Fei Fei has made one American friend, a sweet girl in her class name Meghna, most recently from Michigan, but originally from India. They travel in a gaggle of girls from different country, and I’ve noticed an alteration in Fei Fei’s speech: a careful annunciation of syllables in a slow and deliberate manner, as if she doesn’t expect the listener to understand an utterance of a faster clip. I don’t believe Zhou Zhou has any American friends, though I haven’t asked her. I just know that she plays most with Ella, Mizuki and Yoonji, none of whom are native English speakers. She is no longer happy with the peanut butter or ham sandwiches I send with her to school, but begs me to buy her Korean noodles that she can bring to school for snack, placed between cucumber spears and cherry tomatoes in a bento box we purchased at a local mall.
 
Yesterday I observed Fei Fei’s gym class where the students were engaged in cooperative games working in teams, dashing back and forth and using various body parts to estimate the width and length of the gymnasium’s playing surfaces: badminton courts, basketball courts, and the boundaries for indoor “football”. Their estimates were eventually rendered into the international standard of meters and they will chart these compiled numbers in their study of “Maths.” I watched Fei Fei giggle and run with her classmates, then huddle with them, heads close together, as they strategized how they would make their next sets of measurements. Badminton, football, meters and maths: the novelty of this British English didn’t seem to phase her one bit. She was given a task for engagement and the terms themselves seemed hardly relevant. Just as I was feeling a pang that I wasn’t part of a class, or a team, the gym teacher—a Canadian who goes by “Mr. Andy”—handed me a box of pencils and asked me to support the students in recording their findings. It was like a lifeline, really, this simultaneous calling out of the teacher and mom in me. I circulated with my box of tools, bowing to join the circles of other heads.

I must confess that I’m in culture shock despite all of my other visits here. I’m reminded of a few things from my past experiences. I remember that making friends in a new place is always unnerving for me—those first hellos, introductions, and then partings after parties are often fraught with a curious blend of awkwardness and expectation. And I’m reminded that we’re not always our best selves in the throes of relocation, for there is something inherently regressing, developmentally, about the experience or relearning how to take root. It’s easy to identify this in my children, but more difficult in myself. This morning the girls played that they were babies for a brief period, filling the apartment with a noisy babble. ZZ actually wore a diaper she had scavenged this summer from the bathroom cupboard at her grandparents’ home in Missoula—a remnant from a visit there as a toddler. Seeing her and her sister romp this morning, I couldn’t believe she can still fit into a diaper, and that she played her costumed part so well. Bare-chested and soft-limbed, she called incessantly over and over, “Momma...Momma...Momma” as she fast-crawled across the floor and embraced my knees and ankles, pulling at the legs of my yoga pants. Two hours later, she is rocking out with her sister to “Gangsta” by TuneYards, as if this strikes them, intuitively, as a fitting anthem for our urban experience. From toddler to pre-tween, just like that. Two hours later, they are back again to their younger selves, fighting over a bag of moon cakes like a couple of preschoolers, their tugs and pushes flailing and preverbal, demanding parental intervention.

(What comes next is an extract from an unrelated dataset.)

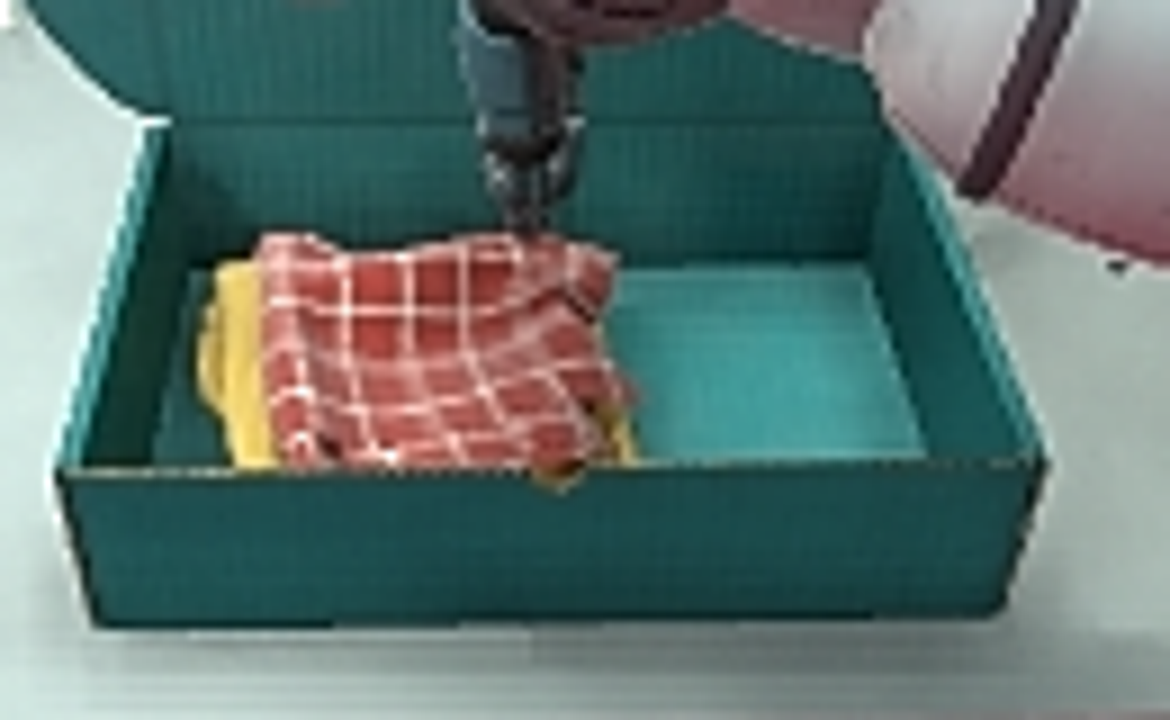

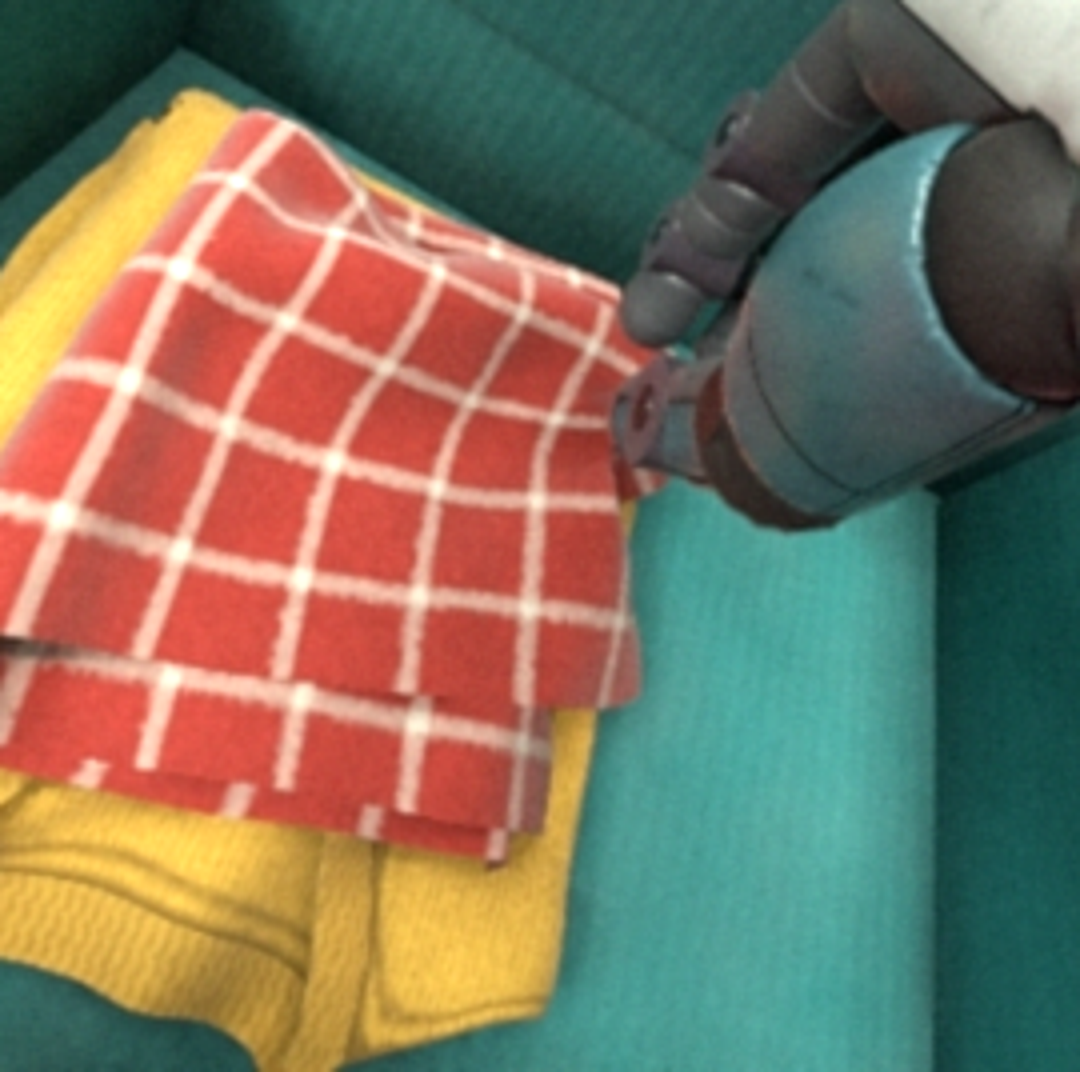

Experts on culture shock will tell you that during relocation families often become stressed in having to relearn some basic survival skills we may take for granted in more familiar climates. (Jazz has blogged about this.) In relearning how to meet our needs for food, clothing and shelter we encounter our smaller selves. I have led so many students and friends on their first visits to China and have forgiven their own predictable regressions, yet I can still forget this pattern. Thinking back on my experience in the school’s cafe—my disdain for the culture-shocked women—I wonder where my compassion was. What prevented me from hearing their fear? They are mothers, like me, entrusted with young lives to keep healthy and safe, but much of what they know of how to keep their kids alive and thriving is being challenged. I overheard one mother say, “I feel like I don’t know how to wash dishes here in China. I mean, do you think I should give the dishes a final rinse in boiled water after I’ve washed them in the tap water? How do I know that the bacteria that was in the water isn’t now coating my dry dishes?” She wasn’t joking—her question was sincere and it’s not a bad question—and none of her companions had an answer for her. I wish I had stepped over to the table then and there and introduced myself and reassured her. I remember what it was like to become a mom in Chengdu and to fret about sterilizing my daughter’s bottles. And we all survived. What prevented me from sharing my wisdom? Moreover, what prevented me from becoming a companion to her in our shared dislocation? Sure, I know how to feed, clothe, and keep my children healthy in China, but I’m relearning how to put down roots, how to deal with discomfort, and how to make new friends.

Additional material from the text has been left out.